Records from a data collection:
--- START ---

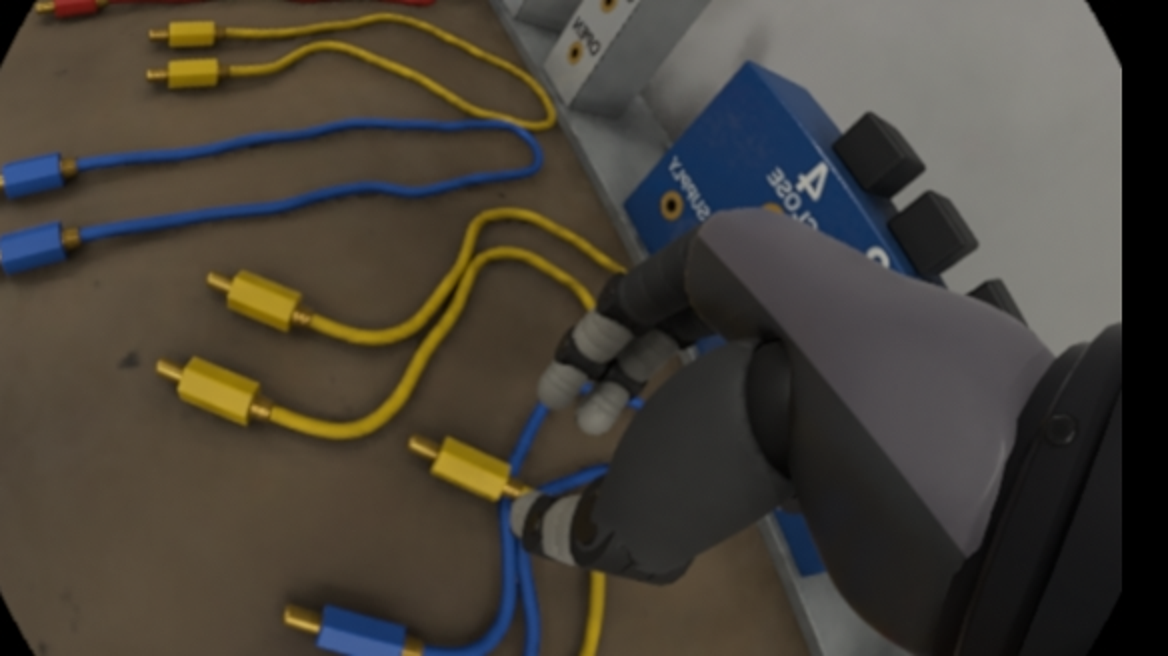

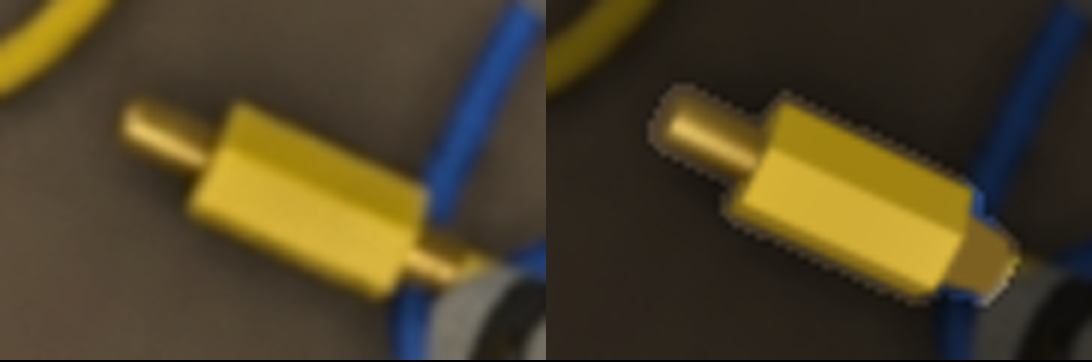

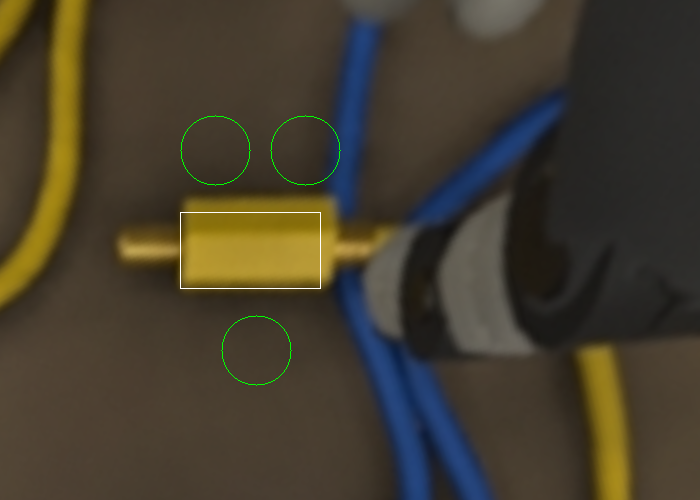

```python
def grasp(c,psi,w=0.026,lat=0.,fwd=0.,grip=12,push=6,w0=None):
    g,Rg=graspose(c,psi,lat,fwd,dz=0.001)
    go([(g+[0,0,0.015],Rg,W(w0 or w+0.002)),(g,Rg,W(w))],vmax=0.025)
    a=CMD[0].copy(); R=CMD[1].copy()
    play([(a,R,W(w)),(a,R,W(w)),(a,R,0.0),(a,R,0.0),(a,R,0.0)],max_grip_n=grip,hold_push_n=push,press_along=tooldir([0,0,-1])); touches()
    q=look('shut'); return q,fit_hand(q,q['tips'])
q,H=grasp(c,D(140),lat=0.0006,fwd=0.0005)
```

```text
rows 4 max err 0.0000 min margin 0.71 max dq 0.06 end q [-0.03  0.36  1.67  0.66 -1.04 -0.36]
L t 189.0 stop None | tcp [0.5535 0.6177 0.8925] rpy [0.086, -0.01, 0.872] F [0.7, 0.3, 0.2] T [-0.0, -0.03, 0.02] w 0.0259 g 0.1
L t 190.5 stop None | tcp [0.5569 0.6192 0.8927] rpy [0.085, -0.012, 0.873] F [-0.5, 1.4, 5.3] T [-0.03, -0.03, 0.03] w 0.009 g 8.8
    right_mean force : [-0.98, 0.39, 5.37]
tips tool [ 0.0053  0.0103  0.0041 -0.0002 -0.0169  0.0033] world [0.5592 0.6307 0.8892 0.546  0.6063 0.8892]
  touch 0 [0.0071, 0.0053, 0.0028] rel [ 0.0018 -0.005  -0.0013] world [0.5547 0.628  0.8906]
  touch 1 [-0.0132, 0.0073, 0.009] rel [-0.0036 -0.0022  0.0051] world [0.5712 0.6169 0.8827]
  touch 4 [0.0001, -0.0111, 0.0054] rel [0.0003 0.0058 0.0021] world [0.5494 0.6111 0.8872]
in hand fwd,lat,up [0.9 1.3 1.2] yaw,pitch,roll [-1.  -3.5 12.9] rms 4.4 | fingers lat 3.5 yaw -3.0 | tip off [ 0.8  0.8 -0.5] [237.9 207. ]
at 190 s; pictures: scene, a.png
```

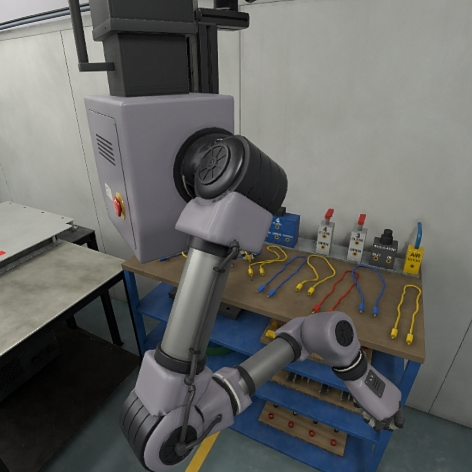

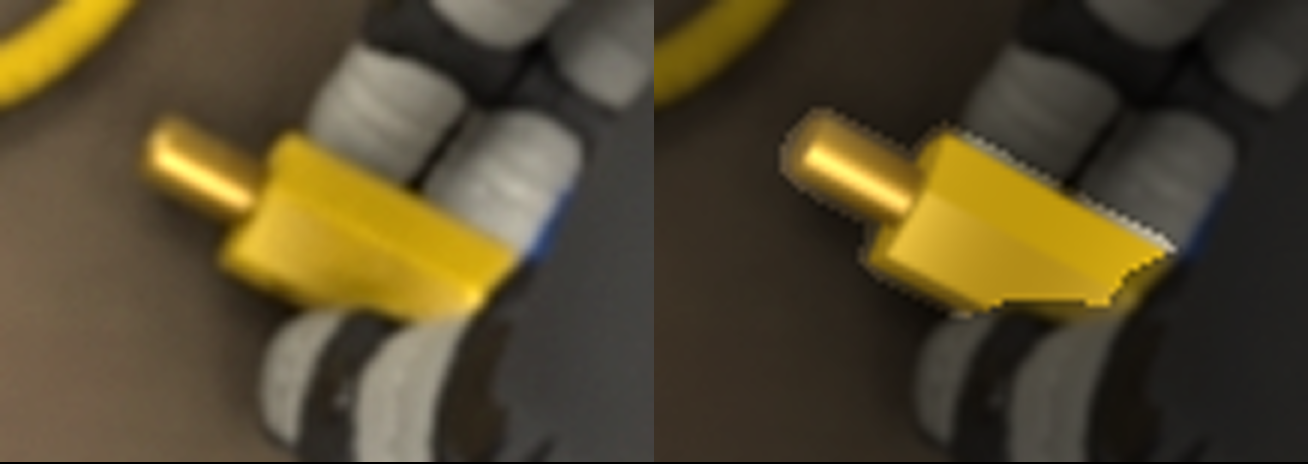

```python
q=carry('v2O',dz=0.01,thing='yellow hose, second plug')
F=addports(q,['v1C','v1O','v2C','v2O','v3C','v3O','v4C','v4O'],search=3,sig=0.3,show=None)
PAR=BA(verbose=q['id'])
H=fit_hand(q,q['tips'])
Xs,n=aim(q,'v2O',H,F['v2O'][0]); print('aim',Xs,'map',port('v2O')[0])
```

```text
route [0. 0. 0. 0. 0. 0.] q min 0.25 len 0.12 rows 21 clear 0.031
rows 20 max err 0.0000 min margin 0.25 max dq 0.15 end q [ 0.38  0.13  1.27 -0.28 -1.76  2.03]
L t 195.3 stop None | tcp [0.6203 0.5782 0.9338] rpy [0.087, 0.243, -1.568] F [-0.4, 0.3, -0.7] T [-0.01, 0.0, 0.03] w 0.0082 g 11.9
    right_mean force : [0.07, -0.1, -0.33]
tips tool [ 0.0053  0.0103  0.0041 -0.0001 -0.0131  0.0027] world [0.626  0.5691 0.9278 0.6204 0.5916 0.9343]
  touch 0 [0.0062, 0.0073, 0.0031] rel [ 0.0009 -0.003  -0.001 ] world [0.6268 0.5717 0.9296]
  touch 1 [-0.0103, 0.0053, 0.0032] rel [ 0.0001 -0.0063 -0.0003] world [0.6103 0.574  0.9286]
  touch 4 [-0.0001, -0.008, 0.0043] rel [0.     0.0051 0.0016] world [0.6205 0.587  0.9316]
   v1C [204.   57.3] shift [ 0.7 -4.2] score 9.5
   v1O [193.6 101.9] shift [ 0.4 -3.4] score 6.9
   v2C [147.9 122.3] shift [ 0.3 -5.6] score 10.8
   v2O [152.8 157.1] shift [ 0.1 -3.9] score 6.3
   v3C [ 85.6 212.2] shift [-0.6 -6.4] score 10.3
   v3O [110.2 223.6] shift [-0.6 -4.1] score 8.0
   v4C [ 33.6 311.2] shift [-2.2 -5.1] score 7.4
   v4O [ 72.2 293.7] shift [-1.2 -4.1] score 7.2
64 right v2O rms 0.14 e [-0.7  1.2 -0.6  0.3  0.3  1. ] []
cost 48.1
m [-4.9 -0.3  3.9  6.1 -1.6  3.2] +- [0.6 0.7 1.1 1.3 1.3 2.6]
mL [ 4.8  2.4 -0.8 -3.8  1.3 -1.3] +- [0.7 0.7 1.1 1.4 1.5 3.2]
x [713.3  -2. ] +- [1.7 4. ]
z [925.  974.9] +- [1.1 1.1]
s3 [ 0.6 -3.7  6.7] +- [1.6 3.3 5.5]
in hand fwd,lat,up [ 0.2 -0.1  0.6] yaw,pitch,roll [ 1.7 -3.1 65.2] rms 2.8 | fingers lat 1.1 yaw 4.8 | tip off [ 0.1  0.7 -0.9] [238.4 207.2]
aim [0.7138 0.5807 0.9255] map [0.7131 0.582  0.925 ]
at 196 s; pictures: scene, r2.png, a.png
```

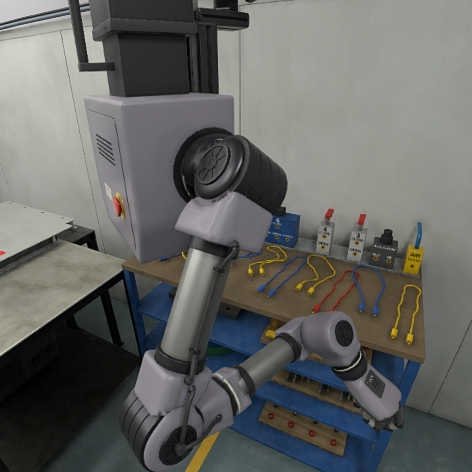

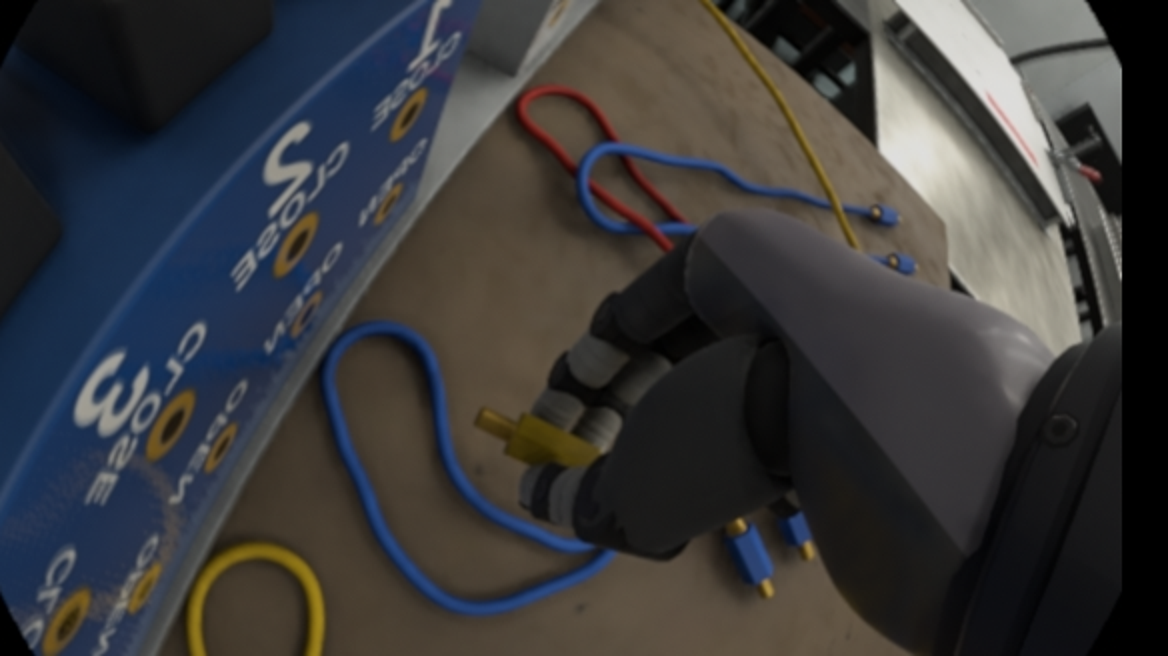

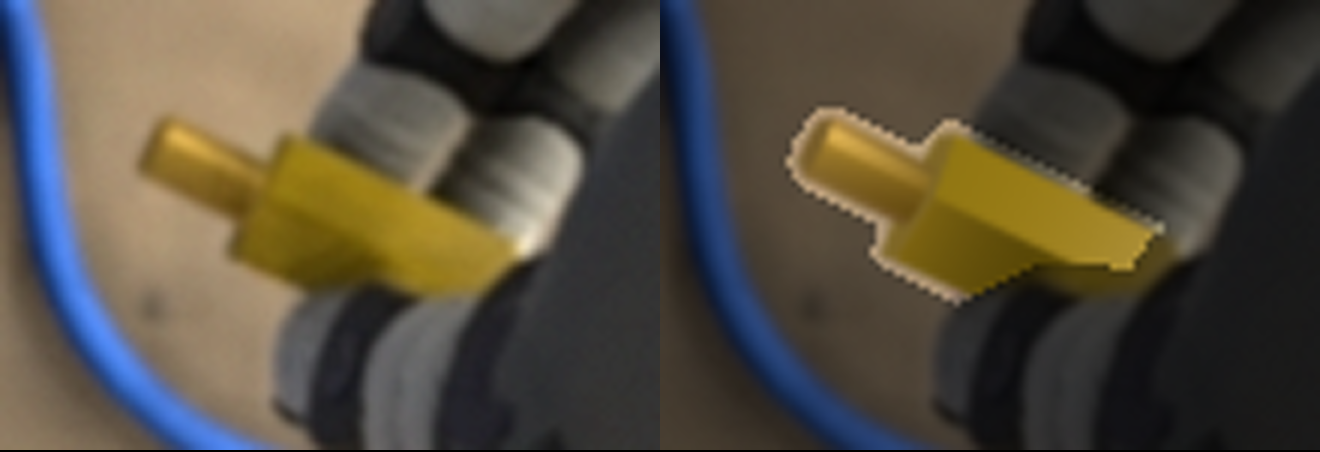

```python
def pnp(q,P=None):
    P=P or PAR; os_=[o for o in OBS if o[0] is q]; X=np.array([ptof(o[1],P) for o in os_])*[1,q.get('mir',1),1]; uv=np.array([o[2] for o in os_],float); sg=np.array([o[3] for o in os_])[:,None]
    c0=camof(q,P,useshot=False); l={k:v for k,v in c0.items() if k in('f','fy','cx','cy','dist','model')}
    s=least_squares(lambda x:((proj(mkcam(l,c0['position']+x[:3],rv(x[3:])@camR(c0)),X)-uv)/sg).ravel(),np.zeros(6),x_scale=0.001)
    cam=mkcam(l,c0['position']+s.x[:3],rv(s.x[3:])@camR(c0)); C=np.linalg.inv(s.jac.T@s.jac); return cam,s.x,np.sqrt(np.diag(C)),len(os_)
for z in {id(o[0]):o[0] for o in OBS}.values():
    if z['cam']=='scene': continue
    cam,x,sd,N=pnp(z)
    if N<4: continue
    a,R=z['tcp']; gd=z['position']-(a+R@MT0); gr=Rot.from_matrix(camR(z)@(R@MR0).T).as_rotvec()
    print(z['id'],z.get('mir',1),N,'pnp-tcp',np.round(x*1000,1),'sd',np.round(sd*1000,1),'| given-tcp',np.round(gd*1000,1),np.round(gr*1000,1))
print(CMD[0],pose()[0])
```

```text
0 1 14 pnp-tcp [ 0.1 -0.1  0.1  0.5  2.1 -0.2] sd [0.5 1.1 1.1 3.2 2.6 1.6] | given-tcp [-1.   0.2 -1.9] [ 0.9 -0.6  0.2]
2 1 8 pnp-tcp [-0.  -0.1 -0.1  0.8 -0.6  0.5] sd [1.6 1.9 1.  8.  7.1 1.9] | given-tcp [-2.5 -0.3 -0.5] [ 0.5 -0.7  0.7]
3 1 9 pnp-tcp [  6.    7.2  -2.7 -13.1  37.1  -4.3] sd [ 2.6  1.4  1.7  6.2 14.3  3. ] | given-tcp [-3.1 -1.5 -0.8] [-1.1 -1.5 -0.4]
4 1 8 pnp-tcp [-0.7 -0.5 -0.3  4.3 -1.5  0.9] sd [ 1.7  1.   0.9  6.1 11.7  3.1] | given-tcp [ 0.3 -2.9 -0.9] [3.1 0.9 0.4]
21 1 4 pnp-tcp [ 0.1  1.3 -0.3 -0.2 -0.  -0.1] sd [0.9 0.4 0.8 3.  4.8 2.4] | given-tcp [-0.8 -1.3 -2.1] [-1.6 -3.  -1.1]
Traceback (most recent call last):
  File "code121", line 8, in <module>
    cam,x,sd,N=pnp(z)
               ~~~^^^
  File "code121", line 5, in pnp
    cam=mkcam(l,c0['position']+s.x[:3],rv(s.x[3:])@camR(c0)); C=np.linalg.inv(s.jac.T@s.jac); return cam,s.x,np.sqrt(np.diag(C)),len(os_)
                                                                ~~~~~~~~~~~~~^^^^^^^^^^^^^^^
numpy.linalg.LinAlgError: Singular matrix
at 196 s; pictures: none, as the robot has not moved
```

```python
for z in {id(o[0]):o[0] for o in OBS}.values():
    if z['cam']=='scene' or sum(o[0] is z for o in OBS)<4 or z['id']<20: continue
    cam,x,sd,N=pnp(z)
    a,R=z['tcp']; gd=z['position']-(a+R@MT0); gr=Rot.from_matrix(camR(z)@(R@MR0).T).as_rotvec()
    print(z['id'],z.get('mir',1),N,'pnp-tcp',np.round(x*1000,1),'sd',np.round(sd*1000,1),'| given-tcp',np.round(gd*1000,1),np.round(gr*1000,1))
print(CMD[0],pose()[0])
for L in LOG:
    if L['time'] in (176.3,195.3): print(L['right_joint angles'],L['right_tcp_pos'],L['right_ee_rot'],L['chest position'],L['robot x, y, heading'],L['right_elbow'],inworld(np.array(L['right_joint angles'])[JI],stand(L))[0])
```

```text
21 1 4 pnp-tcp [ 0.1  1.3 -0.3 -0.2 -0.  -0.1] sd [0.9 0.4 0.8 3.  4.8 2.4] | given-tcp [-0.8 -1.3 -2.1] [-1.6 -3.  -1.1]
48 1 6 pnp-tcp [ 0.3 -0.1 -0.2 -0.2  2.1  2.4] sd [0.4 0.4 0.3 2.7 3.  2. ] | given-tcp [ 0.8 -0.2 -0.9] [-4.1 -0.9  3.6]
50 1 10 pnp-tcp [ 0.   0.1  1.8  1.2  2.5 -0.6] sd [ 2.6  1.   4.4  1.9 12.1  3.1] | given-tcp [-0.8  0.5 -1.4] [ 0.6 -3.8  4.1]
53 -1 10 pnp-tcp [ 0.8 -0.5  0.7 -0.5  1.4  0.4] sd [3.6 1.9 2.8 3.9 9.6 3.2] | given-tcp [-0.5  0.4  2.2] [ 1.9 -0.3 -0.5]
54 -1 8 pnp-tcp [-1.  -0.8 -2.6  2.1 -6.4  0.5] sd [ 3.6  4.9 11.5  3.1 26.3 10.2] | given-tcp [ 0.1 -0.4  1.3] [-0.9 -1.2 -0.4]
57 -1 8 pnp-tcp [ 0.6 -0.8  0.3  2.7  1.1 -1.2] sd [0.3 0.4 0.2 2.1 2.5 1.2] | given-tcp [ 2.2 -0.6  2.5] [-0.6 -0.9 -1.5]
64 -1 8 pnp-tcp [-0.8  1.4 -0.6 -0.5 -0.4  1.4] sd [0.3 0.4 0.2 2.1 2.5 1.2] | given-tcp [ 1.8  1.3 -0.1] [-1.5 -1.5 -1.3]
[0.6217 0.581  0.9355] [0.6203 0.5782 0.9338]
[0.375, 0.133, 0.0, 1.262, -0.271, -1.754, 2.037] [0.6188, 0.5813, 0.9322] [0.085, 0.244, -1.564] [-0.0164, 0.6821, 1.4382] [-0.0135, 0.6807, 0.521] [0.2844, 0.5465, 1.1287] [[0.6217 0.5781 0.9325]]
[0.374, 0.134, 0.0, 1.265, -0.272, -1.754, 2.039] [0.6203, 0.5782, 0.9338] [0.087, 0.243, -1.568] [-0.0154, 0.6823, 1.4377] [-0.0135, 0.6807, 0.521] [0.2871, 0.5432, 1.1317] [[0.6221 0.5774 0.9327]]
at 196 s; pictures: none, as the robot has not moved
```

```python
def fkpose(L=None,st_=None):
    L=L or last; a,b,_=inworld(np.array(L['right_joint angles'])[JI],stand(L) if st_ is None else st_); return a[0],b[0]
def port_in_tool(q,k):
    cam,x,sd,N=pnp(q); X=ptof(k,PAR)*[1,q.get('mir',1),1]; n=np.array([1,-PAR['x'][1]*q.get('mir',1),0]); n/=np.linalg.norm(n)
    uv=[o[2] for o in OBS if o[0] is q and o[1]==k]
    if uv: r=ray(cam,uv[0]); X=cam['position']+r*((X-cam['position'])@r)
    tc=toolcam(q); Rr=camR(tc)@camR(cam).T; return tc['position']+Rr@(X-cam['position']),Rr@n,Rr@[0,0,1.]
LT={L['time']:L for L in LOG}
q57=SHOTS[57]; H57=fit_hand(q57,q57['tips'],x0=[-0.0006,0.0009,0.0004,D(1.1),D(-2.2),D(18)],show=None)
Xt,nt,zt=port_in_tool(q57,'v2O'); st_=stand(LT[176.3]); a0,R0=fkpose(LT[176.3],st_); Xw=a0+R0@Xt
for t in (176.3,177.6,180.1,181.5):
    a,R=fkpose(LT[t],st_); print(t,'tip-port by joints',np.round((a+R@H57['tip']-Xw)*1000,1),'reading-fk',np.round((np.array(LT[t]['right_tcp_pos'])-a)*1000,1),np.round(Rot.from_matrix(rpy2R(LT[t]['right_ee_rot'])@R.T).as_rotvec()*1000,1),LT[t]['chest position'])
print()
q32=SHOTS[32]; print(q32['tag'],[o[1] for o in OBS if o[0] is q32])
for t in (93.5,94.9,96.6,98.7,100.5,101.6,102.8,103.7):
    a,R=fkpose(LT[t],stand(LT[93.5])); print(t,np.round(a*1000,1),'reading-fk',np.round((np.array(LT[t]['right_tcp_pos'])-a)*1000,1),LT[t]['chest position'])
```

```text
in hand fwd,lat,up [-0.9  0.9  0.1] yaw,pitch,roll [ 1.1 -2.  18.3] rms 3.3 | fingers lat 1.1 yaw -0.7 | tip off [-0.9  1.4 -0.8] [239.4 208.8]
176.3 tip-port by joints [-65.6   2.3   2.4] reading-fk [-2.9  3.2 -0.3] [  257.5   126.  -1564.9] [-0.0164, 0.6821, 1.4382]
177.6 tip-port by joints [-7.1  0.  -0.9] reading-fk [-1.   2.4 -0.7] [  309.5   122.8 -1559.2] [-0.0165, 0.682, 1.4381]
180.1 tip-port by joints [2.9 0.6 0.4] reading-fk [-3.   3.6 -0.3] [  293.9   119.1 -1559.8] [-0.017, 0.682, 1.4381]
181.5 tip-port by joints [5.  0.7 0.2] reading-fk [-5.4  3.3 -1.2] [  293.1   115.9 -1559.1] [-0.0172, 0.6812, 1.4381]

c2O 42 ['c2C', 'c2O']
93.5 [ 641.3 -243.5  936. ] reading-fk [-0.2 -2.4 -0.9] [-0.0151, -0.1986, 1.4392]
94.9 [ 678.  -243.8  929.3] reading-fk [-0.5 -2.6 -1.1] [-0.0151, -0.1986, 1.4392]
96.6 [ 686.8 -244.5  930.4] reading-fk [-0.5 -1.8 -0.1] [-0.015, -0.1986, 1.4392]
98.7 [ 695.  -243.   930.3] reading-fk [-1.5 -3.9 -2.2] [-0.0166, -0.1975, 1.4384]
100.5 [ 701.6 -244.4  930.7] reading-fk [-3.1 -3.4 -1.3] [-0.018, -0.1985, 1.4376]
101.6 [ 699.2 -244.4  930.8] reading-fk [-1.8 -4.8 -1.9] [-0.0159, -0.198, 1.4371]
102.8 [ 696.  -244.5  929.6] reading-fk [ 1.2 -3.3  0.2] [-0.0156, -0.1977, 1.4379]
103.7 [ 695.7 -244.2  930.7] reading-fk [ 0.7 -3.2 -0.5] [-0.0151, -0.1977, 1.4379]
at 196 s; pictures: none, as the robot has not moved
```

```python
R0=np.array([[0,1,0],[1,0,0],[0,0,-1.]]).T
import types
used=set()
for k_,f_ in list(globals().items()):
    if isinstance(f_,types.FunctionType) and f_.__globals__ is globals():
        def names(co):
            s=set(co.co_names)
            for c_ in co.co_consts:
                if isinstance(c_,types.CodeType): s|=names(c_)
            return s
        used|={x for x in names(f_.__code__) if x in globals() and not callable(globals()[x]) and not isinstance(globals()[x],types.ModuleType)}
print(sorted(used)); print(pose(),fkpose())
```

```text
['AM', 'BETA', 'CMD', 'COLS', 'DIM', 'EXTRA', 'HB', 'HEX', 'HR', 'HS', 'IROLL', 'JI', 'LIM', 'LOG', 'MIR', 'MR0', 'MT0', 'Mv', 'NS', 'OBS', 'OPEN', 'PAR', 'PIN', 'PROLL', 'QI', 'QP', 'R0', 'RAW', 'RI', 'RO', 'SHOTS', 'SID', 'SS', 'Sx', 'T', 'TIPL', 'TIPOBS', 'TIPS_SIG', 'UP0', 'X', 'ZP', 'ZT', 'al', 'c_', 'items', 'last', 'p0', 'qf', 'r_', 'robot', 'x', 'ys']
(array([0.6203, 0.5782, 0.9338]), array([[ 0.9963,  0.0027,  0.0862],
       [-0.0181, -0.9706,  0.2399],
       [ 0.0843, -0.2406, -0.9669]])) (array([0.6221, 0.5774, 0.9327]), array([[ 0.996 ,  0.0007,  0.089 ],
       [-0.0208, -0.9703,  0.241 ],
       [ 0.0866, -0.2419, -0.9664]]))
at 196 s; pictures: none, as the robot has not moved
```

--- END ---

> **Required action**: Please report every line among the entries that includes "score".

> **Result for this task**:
   v1C [204.   57.3] shift [ 0.7 -4.2] score 9.5
   v1O [193.6 101.9] shift [ 0.4 -3.4] score 6.9
   v2C [147.9 122.3] shift [ 0.3 -5.6] score 10.8
   v2O [152.8 157.1] shift [ 0.1 -3.9] score 6.3
   v3C [ 85.6 212.2] shift [-0.6 -6.4] score 10.3
   v3O [110.2 223.6] shift [-0.6 -4.1] score 8.0
   v4C [ 33.6 311.2] shift [-2.2 -5.1] score 7.4
   v4O [ 72.2 293.7] shift [-1.2 -4.1] score 7.2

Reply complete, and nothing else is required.